DeFi Yield on Any Tokenized Gold
Even non-yielding tokens like PAXG/XAUT can generate interest via DeFi:
- Aave/Compound lending: ~3–5% APY on PAXG/XAUT (Ethereum)
- Uniswap/Balancer pools: liquidity provision yields (1–10% APY + impermanent loss risk)
- Ondo Finance / Superstate — tokenized funds with built-in yields (~4–5% from underlying Treasuries, but not pure gold)
These are external to the token itself — yields from lending/protocol fees, not gold.
Pros & Cons of Tokenized Gold Yields
Pros:
- Passive income on a stable asset (gold + DeFi yield)
- Compounding via auto-reinvest (some platforms)
- Liquidity — yield-bearing tokens tradable 24/7
Cons:
- Smart contract risks (hacks, bugs — e.g., 2022 Ronin ~$600M loss)
- Impermanent loss in pools
- Regulatory risks — yield-bearing RWAs may be securities
- Tax complexity — yields as income + capital gains
Comparisons to Traditional Gold Investments
Physical Gold — no dividends/interest; returns from price appreciation only. Storage/vault fees 0.5–1.5% annual.
Gold ETFs (GLD, IAU) — no dividends; some (GLD) lend gold for ~0.2–0.5% yield, but passed to fund (not holders).

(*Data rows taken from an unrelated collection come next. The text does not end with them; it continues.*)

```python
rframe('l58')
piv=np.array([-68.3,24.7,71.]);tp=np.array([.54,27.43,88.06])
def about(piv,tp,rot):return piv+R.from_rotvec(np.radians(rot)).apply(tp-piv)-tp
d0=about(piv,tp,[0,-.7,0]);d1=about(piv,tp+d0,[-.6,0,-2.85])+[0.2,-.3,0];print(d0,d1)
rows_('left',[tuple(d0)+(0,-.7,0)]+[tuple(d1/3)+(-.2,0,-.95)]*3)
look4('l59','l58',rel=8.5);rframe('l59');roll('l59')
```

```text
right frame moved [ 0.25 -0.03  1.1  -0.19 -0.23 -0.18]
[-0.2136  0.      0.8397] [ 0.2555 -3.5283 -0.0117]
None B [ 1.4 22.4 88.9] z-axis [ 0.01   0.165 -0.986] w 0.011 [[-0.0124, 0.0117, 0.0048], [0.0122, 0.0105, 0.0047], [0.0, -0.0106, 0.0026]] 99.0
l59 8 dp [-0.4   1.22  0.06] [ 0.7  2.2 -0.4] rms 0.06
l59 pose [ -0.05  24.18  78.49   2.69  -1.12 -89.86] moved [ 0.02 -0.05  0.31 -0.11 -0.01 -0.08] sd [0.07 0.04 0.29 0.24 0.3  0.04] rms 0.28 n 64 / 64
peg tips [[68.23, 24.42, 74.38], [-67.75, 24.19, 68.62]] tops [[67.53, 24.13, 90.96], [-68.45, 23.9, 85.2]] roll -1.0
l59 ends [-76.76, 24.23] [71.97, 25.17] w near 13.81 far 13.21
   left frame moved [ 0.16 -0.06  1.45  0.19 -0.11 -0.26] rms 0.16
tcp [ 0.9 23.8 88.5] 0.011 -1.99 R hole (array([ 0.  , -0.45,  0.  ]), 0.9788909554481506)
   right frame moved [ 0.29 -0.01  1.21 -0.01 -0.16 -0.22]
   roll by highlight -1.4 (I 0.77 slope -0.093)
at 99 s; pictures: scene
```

Gold Mining Stocks (GDX, NEM) — dividends from profits (~1–3% yield), but high volatility and company risks.
Tax Implications in 2026
Tokenized gold: capital gains on sales/redemptions; DeFi yields as ordinary income (US: 10–37%; EU varies).
Real-World Examples
Example 1: Retail holder with $10,000 in PAXG — no yield, but can lend for 3–5% APY.
Example 2: Institutional KAU holder — earns 0.5–1.5% from platform fees + DeFi lending.
Future Outlook in 2026
More tokenized gold projects add yields via DeFi or revenue-sharing. RWA market ~$350–$450B (McKinsey), gold tokens ~$4–$5B. Regulatory clarity (MiCA) may encourage compliant yield-bearing gold tokens.
Conclusion
Most tokenized gold does not pay dividends or interest, as it's designed to track gold price, not generate income. Exceptions like KAU offer yields through platform fees, and any token can earn external DeFi yields (3–6% APY). This makes tokenized gold a flexible tool for exposure + potential income, but with added risks. Traditional gold (physical/ETFs) offers no yields, mining stocks provide dividends but with equity risks. The "best" choice depends on your risk tolerance, privacy needs, and yield expectations.